Last year I turned in my press pass, took the federal oath of service and finally gave in to the futuristic silver jumpsuit trend.
In our field, that’s akin to going over to the dark side. But there was a heartwarming reason I went to work for Uncle Sam (I’ll explain the jumpsuit later): the chance to spend a year helping an inner-city public access television station start a youth media program.
With a journalism degree and almost two years at my first reporting job behind me, I was at a juncture Generation J knows well: trying to plan the next career move in a turbulent industry.
I might not have gone the “alternative” route had the youth media project not tugged at my heart. My high school newspaper is the reason I am a journalist, and I wanted those opportunities for students whose schools don’t have student media.
So I signed up for the Digital Arts Service Corps,a group of VISTA members (domestic Peace Corps volunteers) who serve at low-power radio stations, public access television stations, media arts and technology centers, media literacy organizations, rural broadband initiatives, media reform policy advocates, and any organization “building a strong and diverse public media infrastructure.”
My host organization, Media Bridges Cincinnati, is a community media center devoted to helping people communicate through media. As youth channel facilitator, I started a youth media club that produces a TV show, helped develop a local youth channel, and got to witness how engaged and interested young people become when you put a microphone in their hands and let them ask the questions.
Before I joined VISTA, I covered the crime and courts beat at a daily newspaper in a small Appalachian Ohio town, where I loved the slow pace of life, the fast pace of my job and the fact that the digital revolution was as distant as the nearest big city.
The Digital Arts Service Corps issued us the proverbial silver jumpsuit worn by everyone in the future. I imagine us wearing them under our AmeriCorps polo shirts. I’ve learned to shoot and edit video, produce live studio and radio shows, manage Web pages, use social media for outreach and shed my fear of reporting on any platform other than broadsheet.

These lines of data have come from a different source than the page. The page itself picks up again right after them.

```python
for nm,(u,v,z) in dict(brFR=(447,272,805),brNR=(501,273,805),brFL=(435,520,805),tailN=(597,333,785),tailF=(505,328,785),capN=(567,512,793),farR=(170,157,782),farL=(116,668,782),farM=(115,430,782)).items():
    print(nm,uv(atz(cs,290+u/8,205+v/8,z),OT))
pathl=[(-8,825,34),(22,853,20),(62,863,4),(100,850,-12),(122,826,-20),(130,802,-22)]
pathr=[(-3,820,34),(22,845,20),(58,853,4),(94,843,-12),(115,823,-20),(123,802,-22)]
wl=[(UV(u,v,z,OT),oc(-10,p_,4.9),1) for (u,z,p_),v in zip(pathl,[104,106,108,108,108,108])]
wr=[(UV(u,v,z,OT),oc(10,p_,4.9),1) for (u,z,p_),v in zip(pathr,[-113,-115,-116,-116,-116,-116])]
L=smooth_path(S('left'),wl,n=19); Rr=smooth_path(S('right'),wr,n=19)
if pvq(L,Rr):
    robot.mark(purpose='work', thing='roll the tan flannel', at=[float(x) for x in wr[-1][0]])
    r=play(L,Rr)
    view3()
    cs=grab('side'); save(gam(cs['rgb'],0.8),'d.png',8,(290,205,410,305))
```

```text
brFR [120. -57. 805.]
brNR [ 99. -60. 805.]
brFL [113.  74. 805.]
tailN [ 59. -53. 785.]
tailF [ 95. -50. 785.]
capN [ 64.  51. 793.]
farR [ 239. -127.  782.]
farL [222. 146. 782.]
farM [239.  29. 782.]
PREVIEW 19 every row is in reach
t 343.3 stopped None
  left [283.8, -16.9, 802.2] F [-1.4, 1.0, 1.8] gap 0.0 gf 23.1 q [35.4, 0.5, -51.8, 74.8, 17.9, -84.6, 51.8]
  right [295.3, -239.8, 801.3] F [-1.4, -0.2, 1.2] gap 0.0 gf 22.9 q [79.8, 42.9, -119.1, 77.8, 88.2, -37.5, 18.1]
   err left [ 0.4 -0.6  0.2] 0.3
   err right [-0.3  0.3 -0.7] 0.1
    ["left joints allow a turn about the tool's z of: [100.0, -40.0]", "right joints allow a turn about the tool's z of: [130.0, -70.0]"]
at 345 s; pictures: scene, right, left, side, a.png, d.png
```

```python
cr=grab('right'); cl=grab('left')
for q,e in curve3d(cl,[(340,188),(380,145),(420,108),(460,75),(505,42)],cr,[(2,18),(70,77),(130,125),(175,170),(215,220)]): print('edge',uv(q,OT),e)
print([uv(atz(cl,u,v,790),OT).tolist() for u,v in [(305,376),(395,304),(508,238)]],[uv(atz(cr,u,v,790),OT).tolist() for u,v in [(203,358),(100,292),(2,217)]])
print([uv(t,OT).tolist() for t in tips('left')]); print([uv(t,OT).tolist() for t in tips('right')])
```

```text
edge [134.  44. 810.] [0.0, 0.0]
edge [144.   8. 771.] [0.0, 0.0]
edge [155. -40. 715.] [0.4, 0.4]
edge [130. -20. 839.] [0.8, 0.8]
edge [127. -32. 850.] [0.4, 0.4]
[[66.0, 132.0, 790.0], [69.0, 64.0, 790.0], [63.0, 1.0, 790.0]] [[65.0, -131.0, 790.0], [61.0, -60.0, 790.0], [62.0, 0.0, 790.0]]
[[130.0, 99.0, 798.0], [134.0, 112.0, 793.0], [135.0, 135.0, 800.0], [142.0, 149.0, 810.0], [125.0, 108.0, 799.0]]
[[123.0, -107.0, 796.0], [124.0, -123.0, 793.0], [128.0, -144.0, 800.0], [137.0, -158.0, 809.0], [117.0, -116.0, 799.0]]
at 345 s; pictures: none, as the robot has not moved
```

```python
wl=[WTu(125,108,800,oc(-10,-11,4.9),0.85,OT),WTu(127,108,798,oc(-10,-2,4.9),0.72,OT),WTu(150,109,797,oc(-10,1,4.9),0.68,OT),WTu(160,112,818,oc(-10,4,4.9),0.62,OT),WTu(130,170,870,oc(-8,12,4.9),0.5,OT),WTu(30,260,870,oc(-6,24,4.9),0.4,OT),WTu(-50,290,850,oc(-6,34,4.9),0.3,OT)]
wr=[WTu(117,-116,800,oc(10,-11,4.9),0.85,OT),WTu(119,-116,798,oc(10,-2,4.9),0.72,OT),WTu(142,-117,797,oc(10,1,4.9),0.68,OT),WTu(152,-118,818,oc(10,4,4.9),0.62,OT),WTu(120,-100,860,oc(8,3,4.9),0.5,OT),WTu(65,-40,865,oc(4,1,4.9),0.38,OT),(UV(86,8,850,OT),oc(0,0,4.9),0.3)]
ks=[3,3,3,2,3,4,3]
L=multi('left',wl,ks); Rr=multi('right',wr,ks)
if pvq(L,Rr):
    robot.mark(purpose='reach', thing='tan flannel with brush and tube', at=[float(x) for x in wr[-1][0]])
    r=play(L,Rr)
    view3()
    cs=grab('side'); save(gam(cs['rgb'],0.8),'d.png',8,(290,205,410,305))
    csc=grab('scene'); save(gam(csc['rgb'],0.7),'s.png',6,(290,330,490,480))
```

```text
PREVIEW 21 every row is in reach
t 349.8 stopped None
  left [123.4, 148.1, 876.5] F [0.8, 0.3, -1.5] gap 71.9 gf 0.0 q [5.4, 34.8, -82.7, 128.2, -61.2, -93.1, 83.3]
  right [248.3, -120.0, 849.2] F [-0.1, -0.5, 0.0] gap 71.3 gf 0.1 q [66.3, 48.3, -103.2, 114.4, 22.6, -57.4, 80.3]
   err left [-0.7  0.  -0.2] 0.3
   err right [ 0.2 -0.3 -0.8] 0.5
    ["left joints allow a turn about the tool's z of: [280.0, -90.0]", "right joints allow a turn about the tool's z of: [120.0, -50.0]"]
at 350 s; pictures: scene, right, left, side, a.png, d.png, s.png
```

“In college, they didn’t really teach you what was up-and-coming in journalism,” said Julie Adler, a broadcast journalism graduate who spent her year in the Digital Arts Service Corps training community members to report on their neighborhoods for NeighborMedia.org, a citizen journalism project of Cambridge Community Television.
Denise Cheng, another journalist-turned-volunteer for Digital Arts Service Corps, will spend her second year in the program launching a neighborhood news bureau program funded by a Knight Foundation grant at Grand Rapids Community Media Center.
“Because of what I’m doing at my organization, I can be one of those journalism entrepreneurs in the future,” Cheng said. “I feel like I’m learning more about the entrepreneurial spirit by having to figure out a sustainable model for these grant programs.”
Another Gen-J-age volunteer at Media Bridges, Katie Finnigan, is putting a low-power FM radio station on the air this fall, a responsibility that would be quite a few steps up the ladder at a traditional radio station.
“I liked that the station was new. It wasn’t something with entrenched processes, so it was a challenge, something I could figure out,” she said.
While I miss being a member of the working press, the Digital Arts Service Corps turned out to be a perfect place for an idealistic young journalist. I work with people who respect the First Amendment, believe good journalism is vital to a healthy democracy, value the free flow of information and want to make sure everyone is able to access that information in the future.
Gen-J will probably retire from jobs that bear little outward resemblance to our first cub reporting jobs. We will still be journalists, even if we work for small news outlets, speak in less than 140-character sentences, appear as holograms or wear silver jumpsuits in the future. If anyone would like to try one on, I have a spare.